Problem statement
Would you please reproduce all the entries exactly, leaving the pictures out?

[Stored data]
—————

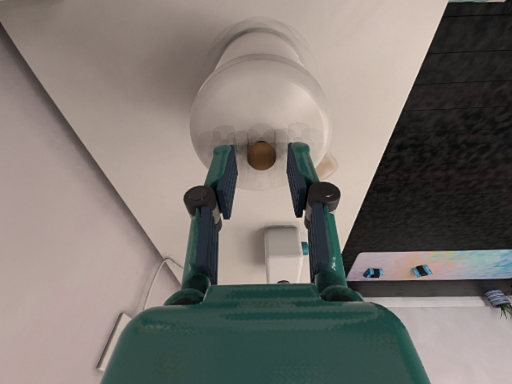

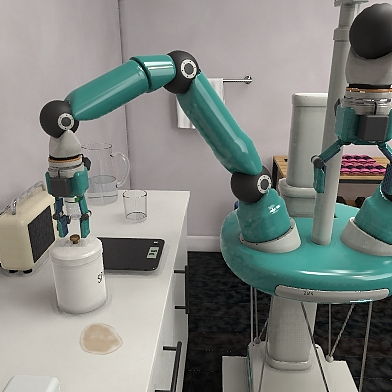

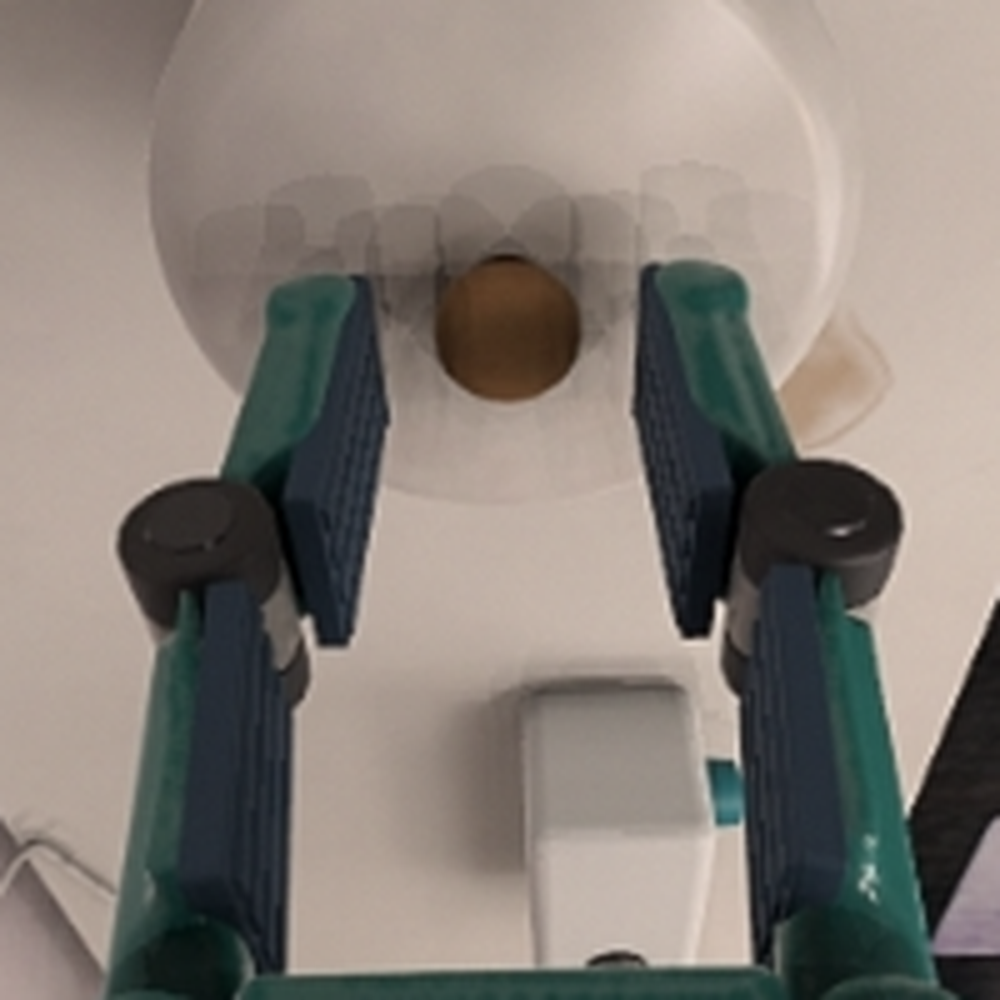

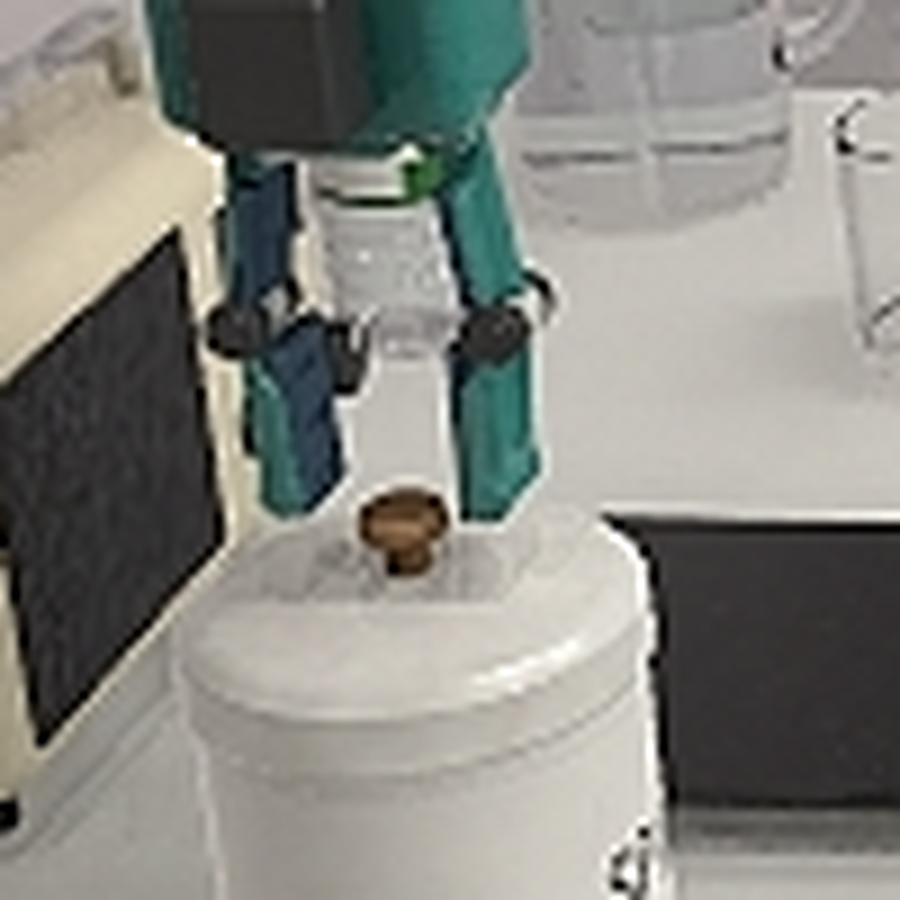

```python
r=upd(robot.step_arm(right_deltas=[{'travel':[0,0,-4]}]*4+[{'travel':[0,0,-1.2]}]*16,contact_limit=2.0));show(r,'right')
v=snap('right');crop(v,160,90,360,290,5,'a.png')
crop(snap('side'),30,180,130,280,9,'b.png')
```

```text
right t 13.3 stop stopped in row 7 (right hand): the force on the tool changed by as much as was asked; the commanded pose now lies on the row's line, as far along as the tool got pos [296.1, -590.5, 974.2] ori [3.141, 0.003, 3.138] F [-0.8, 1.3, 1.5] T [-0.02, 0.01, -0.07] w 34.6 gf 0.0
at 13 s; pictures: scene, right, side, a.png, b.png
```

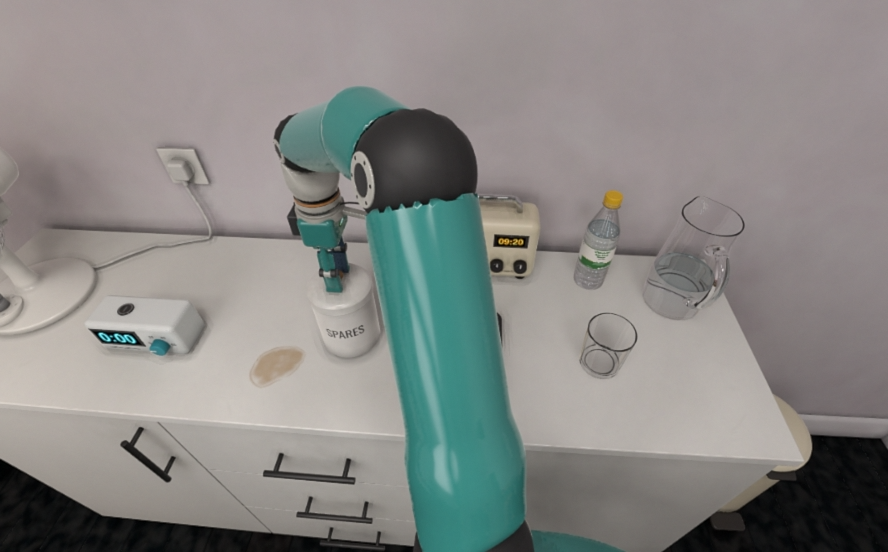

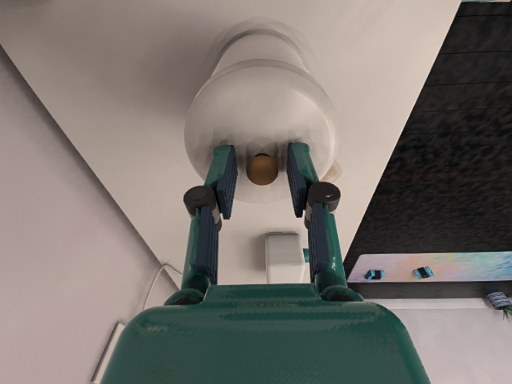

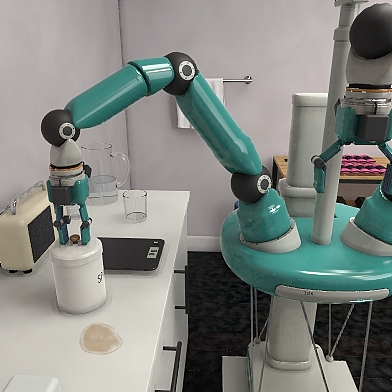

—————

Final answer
```python
r=upd(robot.step_arm(right_deltas=[{'travel':[0,0,-4]}]*4+[{'travel':[0,0,-1.2]}]*16,contact_limit=2.0));show(r,'right')
v=snap('right');crop(v,160,90,360,290,5,'a.png')
crop(snap('side'),30,180,130,280,9,'b.png')
```

```text
right t 13.3 stop stopped in row 7 (right hand): the force on the tool changed by as much as was asked; the commanded pose now lies on the row's line, as far along as the tool got pos [296.1, -590.5, 974.2] ori [3.141, 0.003, 3.138] F [-0.8, 1.3, 1.5] T [-0.02, 0.01, -0.07] w 34.6 gf 0.0
at 13 s; pictures: scene, right, side, a.png, b.png
```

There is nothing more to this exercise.